ABD ve Angola: 'Stratejik' ortaklar mı?
ABD Dışişleri Bakanı Antony Blinken Angola'nın stratejik bir ortak olduğunu söyledi. Geçtiğimiz yılın Aralık ayında Blinken ve Savunma Bakanı Lloyd Austin, ülkeler arasındaki bağların önemini bir kez daha teyit etmek için Başkan Lourenço ile Beyaz Saray'da bir araya geldi.
Euronews başkana iki ülke arasındaki ortaklığın niteliğini sordu.
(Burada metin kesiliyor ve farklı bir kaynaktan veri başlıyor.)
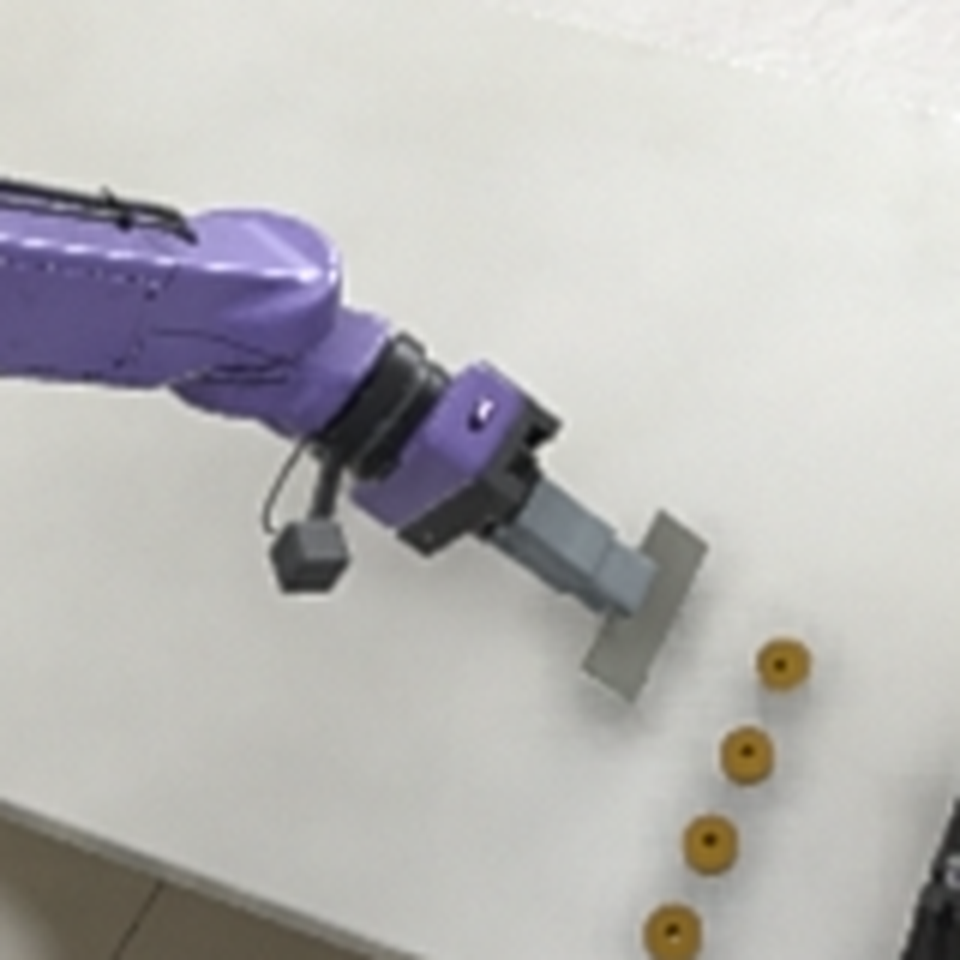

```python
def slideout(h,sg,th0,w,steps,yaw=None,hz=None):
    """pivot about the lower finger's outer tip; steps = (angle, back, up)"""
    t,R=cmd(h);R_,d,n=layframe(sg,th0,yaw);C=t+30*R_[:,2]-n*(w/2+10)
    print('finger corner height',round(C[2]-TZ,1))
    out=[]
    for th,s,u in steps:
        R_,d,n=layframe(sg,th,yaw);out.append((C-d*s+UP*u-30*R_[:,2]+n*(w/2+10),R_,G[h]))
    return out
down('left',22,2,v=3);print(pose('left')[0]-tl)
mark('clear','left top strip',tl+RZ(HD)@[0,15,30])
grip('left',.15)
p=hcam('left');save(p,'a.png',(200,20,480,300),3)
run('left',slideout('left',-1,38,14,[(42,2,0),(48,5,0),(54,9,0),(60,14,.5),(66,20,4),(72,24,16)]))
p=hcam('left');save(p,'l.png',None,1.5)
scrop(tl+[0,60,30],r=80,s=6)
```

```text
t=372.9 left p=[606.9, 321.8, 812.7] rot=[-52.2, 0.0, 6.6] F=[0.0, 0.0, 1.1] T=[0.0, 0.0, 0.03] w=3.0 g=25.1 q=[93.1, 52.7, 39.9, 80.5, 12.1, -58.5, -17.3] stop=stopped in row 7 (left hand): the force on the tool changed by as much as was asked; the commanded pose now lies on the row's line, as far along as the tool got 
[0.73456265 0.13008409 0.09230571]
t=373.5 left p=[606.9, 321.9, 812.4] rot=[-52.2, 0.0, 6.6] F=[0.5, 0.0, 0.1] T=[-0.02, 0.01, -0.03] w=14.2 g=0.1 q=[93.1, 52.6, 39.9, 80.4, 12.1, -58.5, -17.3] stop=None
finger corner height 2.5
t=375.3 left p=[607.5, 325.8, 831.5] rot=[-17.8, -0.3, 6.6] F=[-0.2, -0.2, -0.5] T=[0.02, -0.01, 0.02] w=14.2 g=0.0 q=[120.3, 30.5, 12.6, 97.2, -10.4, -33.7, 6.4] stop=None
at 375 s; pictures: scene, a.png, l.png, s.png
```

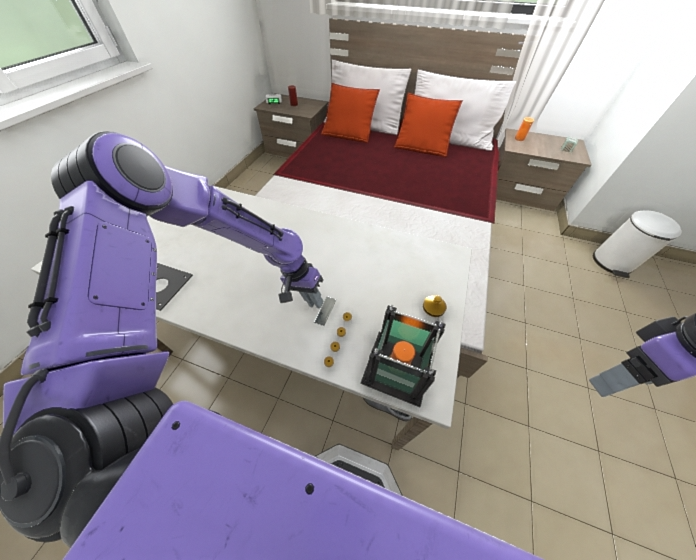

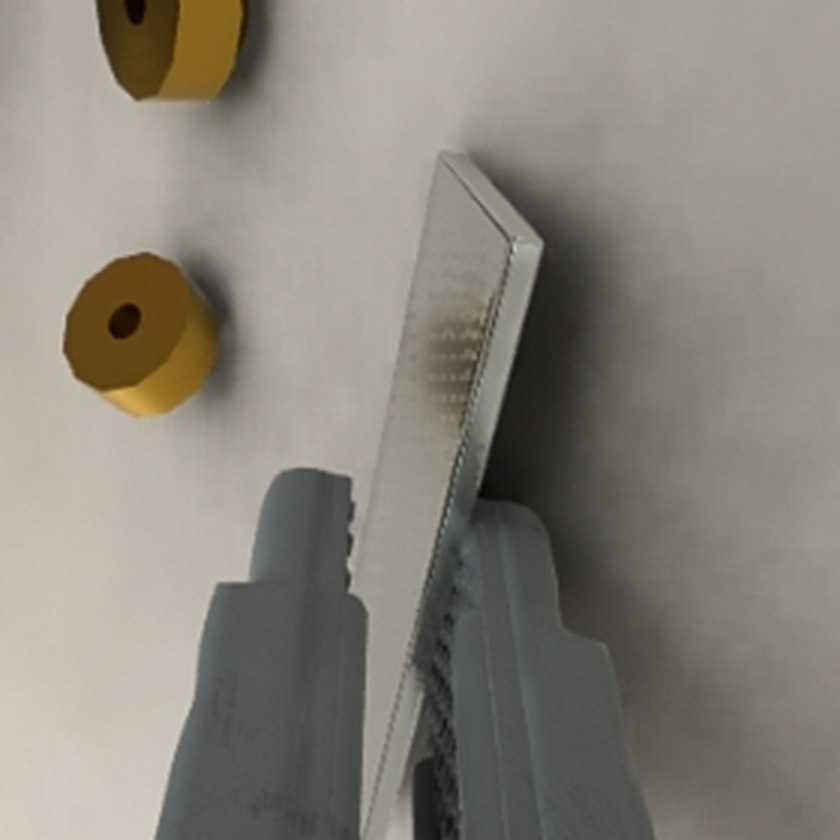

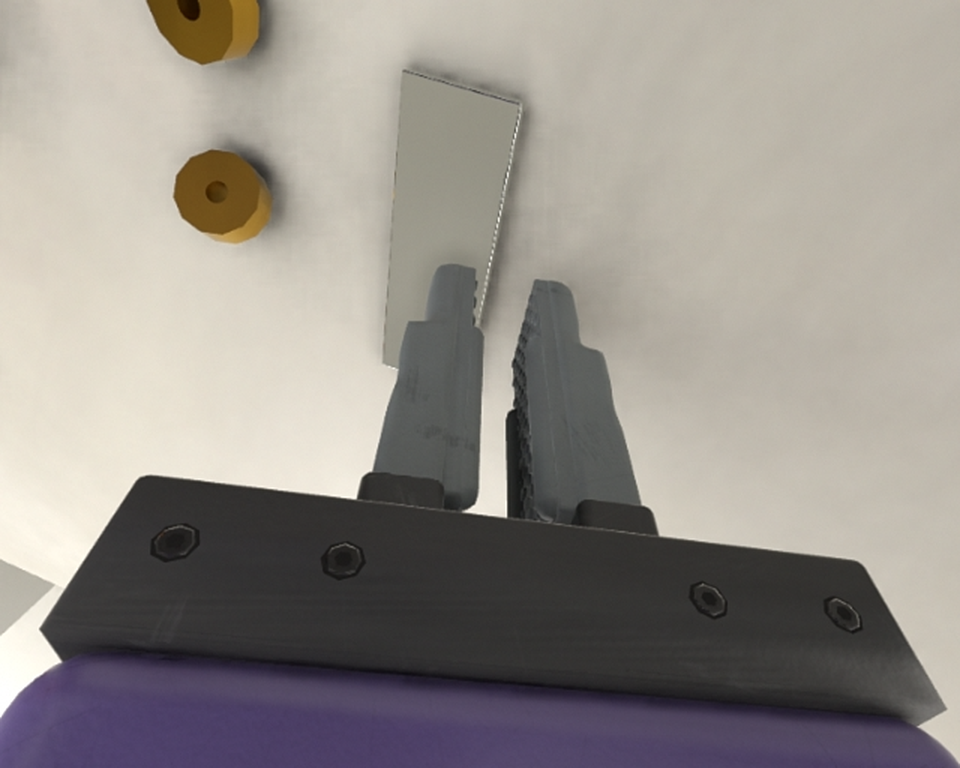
“Ülke yaşamının temel alanlarında, yani güvenlik alanında yani uluslararası güvenlikte Angola'nın söyleyecek bir şeyi var. Ekonomik alanda da, dünyayı besleyecek gıda maddelerinin üretiminde. Yeterli toprağımız var, yeterli. Angola'ya değil, dünyaya yiyecek tedarik edebilecek bir ülke olmak için gereken sermaye ve bilgi birikiminden yoksunuz.”
Angola'nın ana hedeflerinden biri yenilenebilir enerjinin geliştirilmesidir. Geçen yıl ABD, Afrika ülkesinde fotovoltaik sisteme 1,8 milyar Euro yatırım yapmayı planladığını duyurdu.
“Kendimize koyduğumuz hedefe ulaşmaktan çok uzak değiliz. Şu anda Angola'da üretilen enerjinin yüzde 64'ü artık kirletici kaynaklardan değil, yüzde 64'ü hidroelektrik enerji, esasen hidroelektrik enerji ama aynı zamanda fotovoltaik de olmaya başlıyor. Geçen yıl Benguela eyaletinde iki büyük fotovoltaik tesisin açılışını yaptık.
“Ülkenin doğusu için planladığımız bir projemiz var ve Angola'nın güneyindeki 4 eyalete enerji üretip tedarik edecek bir Amerikan şirketiyle bu büyük projemiz var. Hedefimiz 2026 yılına kadar 64'ten 64'e sıçramak. Enerjinin yüzde 70'i temiz kaynaklardan geliyor.”